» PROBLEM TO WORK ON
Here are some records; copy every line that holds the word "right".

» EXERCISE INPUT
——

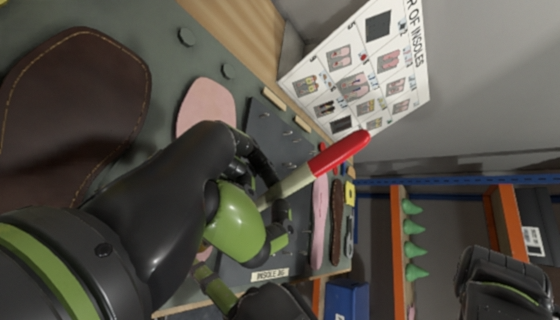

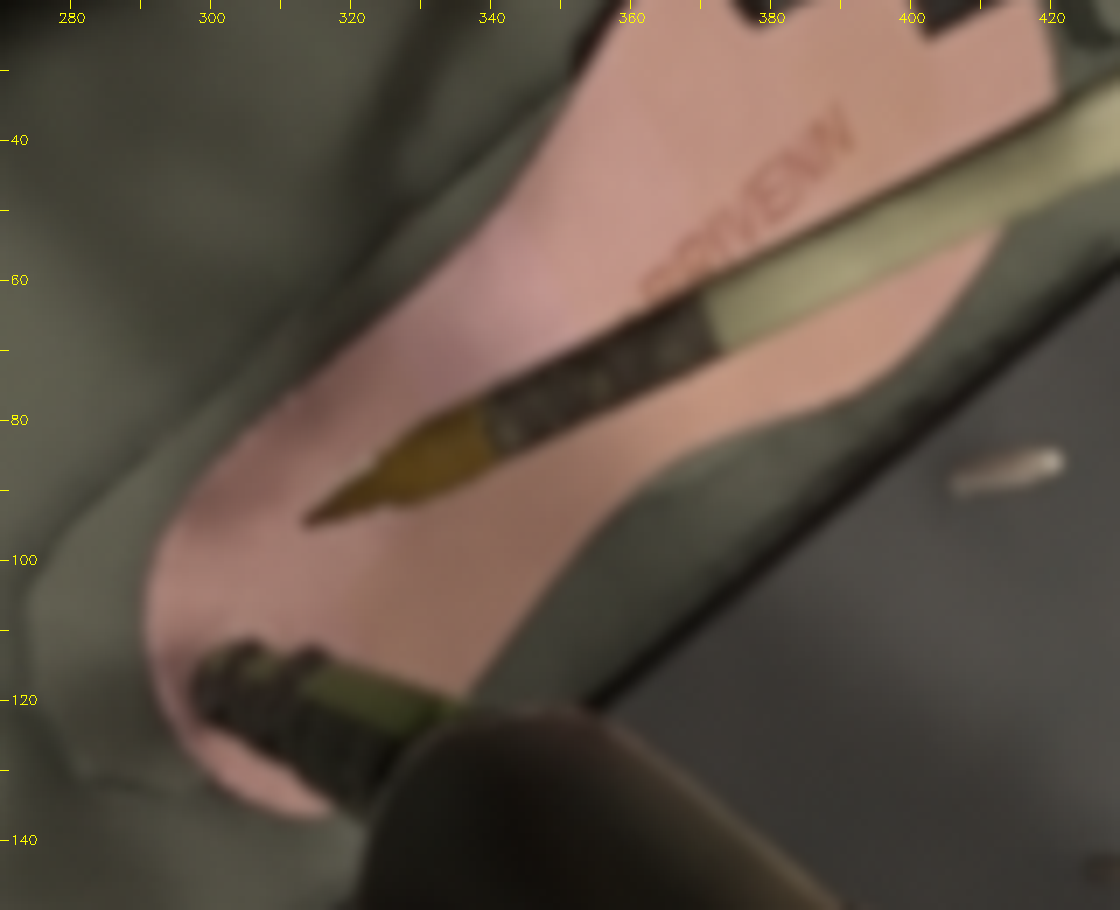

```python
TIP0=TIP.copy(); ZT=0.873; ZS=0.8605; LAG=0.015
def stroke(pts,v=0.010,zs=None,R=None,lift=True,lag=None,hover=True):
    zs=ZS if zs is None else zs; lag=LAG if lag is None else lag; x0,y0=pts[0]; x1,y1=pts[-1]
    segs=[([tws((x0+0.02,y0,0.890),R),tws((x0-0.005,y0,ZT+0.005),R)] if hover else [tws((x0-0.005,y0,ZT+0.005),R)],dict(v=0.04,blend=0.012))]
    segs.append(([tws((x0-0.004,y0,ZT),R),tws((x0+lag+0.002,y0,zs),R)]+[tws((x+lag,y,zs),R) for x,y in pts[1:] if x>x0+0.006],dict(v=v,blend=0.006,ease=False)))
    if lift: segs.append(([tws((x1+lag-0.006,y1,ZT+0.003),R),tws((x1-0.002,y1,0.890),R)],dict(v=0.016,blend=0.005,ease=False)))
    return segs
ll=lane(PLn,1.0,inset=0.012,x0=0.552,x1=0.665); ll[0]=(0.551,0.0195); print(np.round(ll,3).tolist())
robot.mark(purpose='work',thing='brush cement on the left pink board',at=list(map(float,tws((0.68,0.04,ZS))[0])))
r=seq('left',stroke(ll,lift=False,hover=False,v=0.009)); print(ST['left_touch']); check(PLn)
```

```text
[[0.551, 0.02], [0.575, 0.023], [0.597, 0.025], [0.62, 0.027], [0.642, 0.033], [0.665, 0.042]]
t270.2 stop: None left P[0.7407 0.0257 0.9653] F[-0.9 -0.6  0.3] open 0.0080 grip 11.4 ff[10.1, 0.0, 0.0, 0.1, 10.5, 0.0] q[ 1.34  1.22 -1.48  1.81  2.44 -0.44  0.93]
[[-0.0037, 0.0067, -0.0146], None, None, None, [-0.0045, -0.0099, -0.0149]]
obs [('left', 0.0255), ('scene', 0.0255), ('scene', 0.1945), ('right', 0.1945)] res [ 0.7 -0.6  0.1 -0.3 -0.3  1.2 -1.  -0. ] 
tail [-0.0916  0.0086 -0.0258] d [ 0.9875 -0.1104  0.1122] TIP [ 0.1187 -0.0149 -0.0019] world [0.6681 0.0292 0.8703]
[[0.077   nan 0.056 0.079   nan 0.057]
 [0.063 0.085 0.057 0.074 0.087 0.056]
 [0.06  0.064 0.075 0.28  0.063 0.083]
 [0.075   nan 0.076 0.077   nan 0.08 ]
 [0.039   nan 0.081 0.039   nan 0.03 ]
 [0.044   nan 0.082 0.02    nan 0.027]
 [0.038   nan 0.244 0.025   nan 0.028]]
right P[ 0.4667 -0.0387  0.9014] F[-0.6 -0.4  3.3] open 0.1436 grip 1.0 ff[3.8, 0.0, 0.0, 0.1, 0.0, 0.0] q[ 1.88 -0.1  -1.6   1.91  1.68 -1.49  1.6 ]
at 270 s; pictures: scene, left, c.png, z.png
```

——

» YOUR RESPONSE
obs [('left', 0.0255), ('scene', 0.0255), ('scene', 0.1945), ('right', 0.1945)] res [ 0.7 -0.6  0.1 -0.3 -0.3  1.2 -1.  -0. ] 
right P[ 0.4667 -0.0387  0.9014] F[-0.6 -0.4  3.3] open 0.1436 grip 1.0 ff[3.8, 0.0, 0.0, 0.1, 0.0, 0.0] q[ 1.88 -0.1  -1.6   1.91  1.68 -1.49  1.6 ]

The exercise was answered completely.